The Hong Kong crisis has played into the US-China confrontation. At the outset in June, popular demonstrations in Hong Kong were local, protesting against proposed legislation which would allow the extradition of residents accused of crimes on the mainland. Although the legislation has been withdrawn, the protests have continued, acquiring unprecedented scale and taking on an anti-China flavour. The one-China two-system mechanism allows Hong Kong to enjoy a high degree of autonomy and retain its Anglo-Saxon legal and administrative system for at least 50 years after its return to Chinese sovereignty in 1997. What was regarded as an ingenious political artifice, now lies in tatters.

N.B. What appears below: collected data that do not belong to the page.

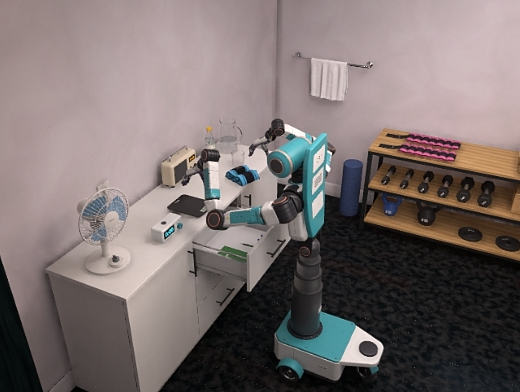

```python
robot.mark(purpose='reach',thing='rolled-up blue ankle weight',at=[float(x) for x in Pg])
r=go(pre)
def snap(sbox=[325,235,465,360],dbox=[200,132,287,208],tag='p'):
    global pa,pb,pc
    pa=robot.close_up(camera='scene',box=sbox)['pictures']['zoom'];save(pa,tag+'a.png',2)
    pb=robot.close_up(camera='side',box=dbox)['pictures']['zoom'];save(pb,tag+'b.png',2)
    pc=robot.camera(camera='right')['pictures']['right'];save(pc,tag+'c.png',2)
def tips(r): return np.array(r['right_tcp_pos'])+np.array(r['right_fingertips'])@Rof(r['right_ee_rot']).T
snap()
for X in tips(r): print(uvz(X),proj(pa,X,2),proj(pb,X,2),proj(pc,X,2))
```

There are echoes of the infamous Tiananmen incident of 1989, when pro-democracy demonstrations in the heart of the Chinese capital, continued similarly for weeks before China’s most influential leader, Deng Xiaoping, swept aside opposition within the party to crush the movement with a brutal hand. Given Xi Jinping’s carefully cultivated image of a tough and powerful leader, it is surprising that the Hong Kong revolt has been allowed to expand in scale. China has displayed uncharacteristic restraint so far. As was the case in 1989, there is a lack of consensus within the party over how the crisis should be handled.

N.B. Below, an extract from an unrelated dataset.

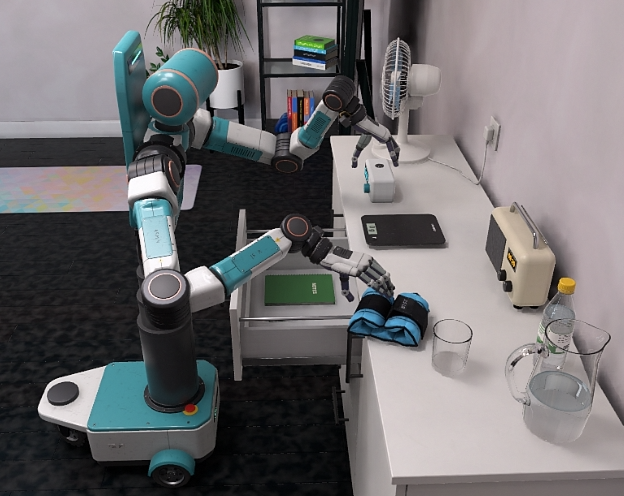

Hong Kong remains important to China as a financial and banking centre intimately linked to the international financial network. It is an economic entity separate from China with independent membership of the WTO, and under an Act of US Congress, enjoys access to US market and technology greater than what China is entitled to. The Hong Kong dollar is pegged to the US dollar. A violent crackdown on the demonstrations will almost certainly lead to the US withdrawing Hong Kong’s special status. The one-country two-system experiment will come to an embarrassing end. When the dust settles, Hong Kong will become like any other city of China stripped of its international profile. China would wish to avoid this denouement but will be ready to pay a heavy economic price if China’s authority over Hong Kong is threatened. If and when that happens, US-China relations will inexorably slide towards ever sharper confrontation. The US may welcome this, hoping to slow down, if not severely damage China’s emergence as a rival superpower.
A crackdown in Hong Kong will also mean that pro-China elements in Taiwan will lose traction and it will be difficult for the eventual and peaceful reunification with China. This may shift the weight of opinion in China towards reunification through military means.
China has been cautious in its reaction to the removal of the special status granted to J&K. The Hong Kong crisis may have been a factor. If and when it has to intervene militarily in Hong Kong, it would want India to refrain from joining the chorus of condemnation that will follow. India may be able to leverage this Chinese constraint in handling the international fallout to its action in Kashmir, most importantly by muting China’s support to Pakistan.
Xi Jinping is facing a pushback within the party and this may explain the inability to come up with a coherent policy towards the US and the failure to manage the crisis before it heads towards a dangerous precipice. The power struggle is also reflected in the delay in the third plenum of the 19th Party Congress, due in 2018. The situation may become clearer once the current Beidaihe meeting is concluded.